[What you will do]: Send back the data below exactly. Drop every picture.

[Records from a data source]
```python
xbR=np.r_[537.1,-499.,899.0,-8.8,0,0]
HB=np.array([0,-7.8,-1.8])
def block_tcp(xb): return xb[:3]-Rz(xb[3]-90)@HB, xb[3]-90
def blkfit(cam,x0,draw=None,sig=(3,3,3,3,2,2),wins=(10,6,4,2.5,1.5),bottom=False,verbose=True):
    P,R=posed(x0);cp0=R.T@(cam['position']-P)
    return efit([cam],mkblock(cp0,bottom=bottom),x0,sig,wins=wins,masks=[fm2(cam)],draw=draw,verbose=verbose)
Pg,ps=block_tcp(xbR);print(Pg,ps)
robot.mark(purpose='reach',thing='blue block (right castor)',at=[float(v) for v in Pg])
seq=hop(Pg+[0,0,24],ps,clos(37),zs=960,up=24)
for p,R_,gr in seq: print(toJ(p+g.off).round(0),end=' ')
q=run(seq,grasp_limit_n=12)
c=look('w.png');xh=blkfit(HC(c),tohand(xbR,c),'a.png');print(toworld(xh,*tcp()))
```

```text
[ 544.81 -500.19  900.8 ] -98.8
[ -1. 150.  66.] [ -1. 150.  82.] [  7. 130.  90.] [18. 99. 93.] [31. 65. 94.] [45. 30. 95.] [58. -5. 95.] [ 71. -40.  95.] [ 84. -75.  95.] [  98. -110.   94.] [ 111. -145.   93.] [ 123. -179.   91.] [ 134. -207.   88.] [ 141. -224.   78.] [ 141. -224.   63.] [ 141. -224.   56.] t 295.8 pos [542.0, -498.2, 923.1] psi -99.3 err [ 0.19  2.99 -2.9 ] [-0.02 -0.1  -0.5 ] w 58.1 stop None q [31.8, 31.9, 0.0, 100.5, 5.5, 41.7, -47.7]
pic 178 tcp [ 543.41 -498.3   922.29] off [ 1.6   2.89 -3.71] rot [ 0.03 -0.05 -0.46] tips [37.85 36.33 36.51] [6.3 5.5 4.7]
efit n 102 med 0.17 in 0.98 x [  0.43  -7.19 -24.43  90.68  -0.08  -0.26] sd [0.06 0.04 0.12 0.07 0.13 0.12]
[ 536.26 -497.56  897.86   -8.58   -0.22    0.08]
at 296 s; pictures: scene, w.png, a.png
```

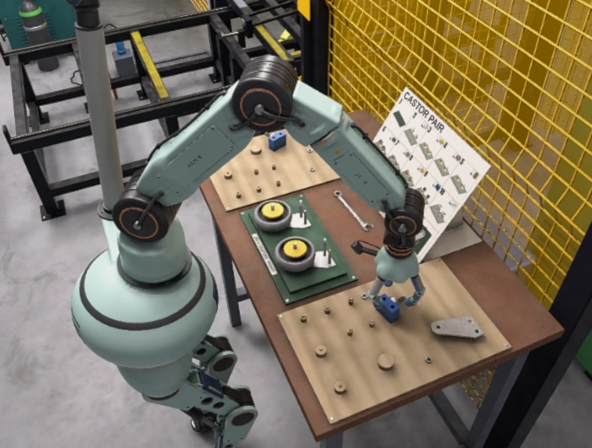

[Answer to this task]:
```python
xbR=np.r_[537.1,-499.,899.0,-8.8,0,0]
HB=np.array([0,-7.8,-1.8])
def block_tcp(xb): return xb[:3]-Rz(xb[3]-90)@HB, xb[3]-90
def blkfit(cam,x0,draw=None,sig=(3,3,3,3,2,2),wins=(10,6,4,2.5,1.5),bottom=False,verbose=True):
    P,R=posed(x0);cp0=R.T@(cam['position']-P)
    return efit([cam],mkblock(cp0,bottom=bottom),x0,sig,wins=wins,masks=[fm2(cam)],draw=draw,verbose=verbose)
Pg,ps=block_tcp(xbR);print(Pg,ps)
robot.mark(purpose='reach',thing='blue block (right castor)',at=[float(v) for v in Pg])
seq=hop(Pg+[0,0,24],ps,clos(37),zs=960,up=24)
for p,R_,gr in seq: print(toJ(p+g.off).round(0),end=' ')
q=run(seq,grasp_limit_n=12)
c=look('w.png');xh=blkfit(HC(c),tohand(xbR,c),'a.png');print(toworld(xh,*tcp()))
```

```text
[ 544.81 -500.19  900.8 ] -98.8
[ -1. 150.  66.] [ -1. 150.  82.] [  7. 130.  90.] [18. 99. 93.] [31. 65. 94.] [45. 30. 95.] [58. -5. 95.] [ 71. -40.  95.] [ 84. -75.  95.] [  98. -110.   94.] [ 111. -145.   93.] [ 123. -179.   91.] [ 134. -207.   88.] [ 141. -224.   78.] [ 141. -224.   63.] [ 141. -224.   56.] t 295.8 pos [542.0, -498.2, 923.1] psi -99.3 err [ 0.19  2.99 -2.9 ] [-0.02 -0.1  -0.5 ] w 58.1 stop None q [31.8, 31.9, 0.0, 100.5, 5.5, 41.7, -47.7]
pic 178 tcp [ 543.41 -498.3   922.29] off [ 1.6   2.89 -3.71] rot [ 0.03 -0.05 -0.46] tips [37.85 36.33 36.51] [6.3 5.5 4.7]
efit n 102 med 0.17 in 0.98 x [  0.43  -7.19 -24.43  90.68  -0.08  -0.26] sd [0.06 0.04 0.12 0.07 0.13 0.12]
[ 536.26 -497.56  897.86   -8.58   -0.22    0.08]
at 296 s; pictures: scene, w.png, a.png
```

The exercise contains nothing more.